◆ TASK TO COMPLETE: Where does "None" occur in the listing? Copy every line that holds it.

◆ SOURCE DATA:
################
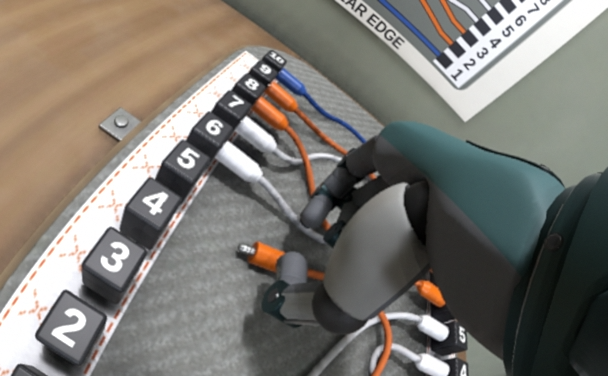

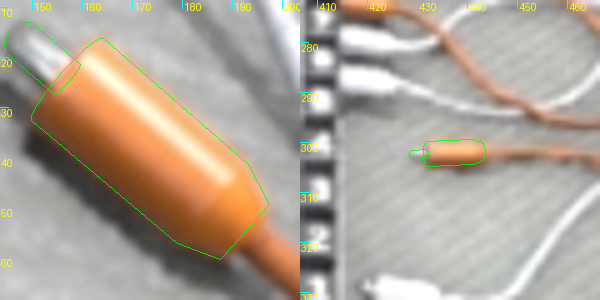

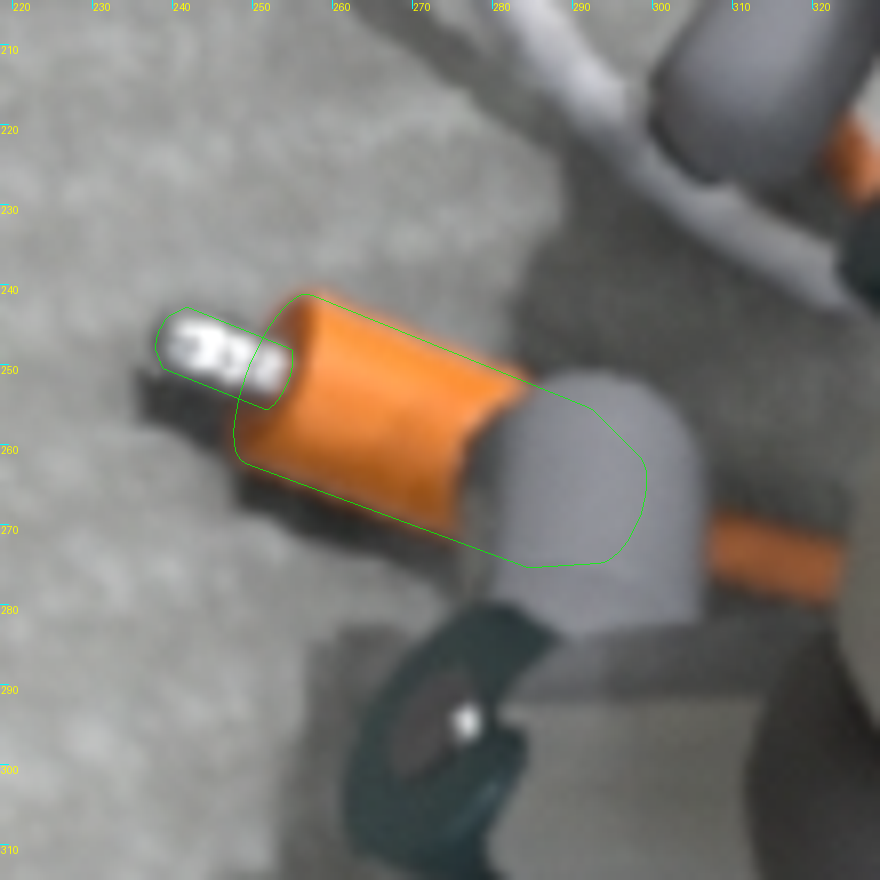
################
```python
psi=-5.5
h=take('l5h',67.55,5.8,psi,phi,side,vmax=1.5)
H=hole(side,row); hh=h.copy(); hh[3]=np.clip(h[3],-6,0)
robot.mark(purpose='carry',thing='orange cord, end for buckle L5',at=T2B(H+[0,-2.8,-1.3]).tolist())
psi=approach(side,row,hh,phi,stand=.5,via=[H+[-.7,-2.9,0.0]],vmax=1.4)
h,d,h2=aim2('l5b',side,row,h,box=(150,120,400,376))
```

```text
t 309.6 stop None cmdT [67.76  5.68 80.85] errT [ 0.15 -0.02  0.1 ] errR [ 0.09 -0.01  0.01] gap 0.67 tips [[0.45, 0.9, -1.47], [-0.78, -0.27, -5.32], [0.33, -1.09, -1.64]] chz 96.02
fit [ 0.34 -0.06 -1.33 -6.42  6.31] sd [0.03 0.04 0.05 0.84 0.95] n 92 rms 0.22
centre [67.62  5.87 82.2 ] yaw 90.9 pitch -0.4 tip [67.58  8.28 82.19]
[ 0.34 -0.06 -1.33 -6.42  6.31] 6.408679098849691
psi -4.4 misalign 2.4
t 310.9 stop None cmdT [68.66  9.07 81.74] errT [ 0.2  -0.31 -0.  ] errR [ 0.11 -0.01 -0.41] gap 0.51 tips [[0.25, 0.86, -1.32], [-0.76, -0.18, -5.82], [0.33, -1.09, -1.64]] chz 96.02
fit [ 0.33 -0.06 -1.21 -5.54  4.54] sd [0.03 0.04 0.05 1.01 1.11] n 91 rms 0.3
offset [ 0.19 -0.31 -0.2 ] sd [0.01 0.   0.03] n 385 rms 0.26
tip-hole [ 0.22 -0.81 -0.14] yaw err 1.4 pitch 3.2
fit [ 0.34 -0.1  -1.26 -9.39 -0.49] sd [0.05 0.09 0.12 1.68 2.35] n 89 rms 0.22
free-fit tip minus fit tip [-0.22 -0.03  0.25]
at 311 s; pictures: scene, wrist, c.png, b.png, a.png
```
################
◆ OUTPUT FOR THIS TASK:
t 309.6 stop None cmdT [67.76  5.68 80.85] errT [ 0.15 -0.02  0.1 ] errR [ 0.09 -0.01  0.01] gap 0.67 tips [[0.45, 0.9, -1.47], [-0.78, -0.27, -5.32], [0.33, -1.09, -1.64]] chz 96.02
t 310.9 stop None cmdT [68.66  9.07 81.74] errT [ 0.2  -0.31 -0.  ] errR [ 0.11 -0.01 -0.41] gap 0.51 tips [[0.25, 0.86, -1.32], [-0.76, -0.18, -5.82], [0.33, -1.09, -1.64]] chz 96.02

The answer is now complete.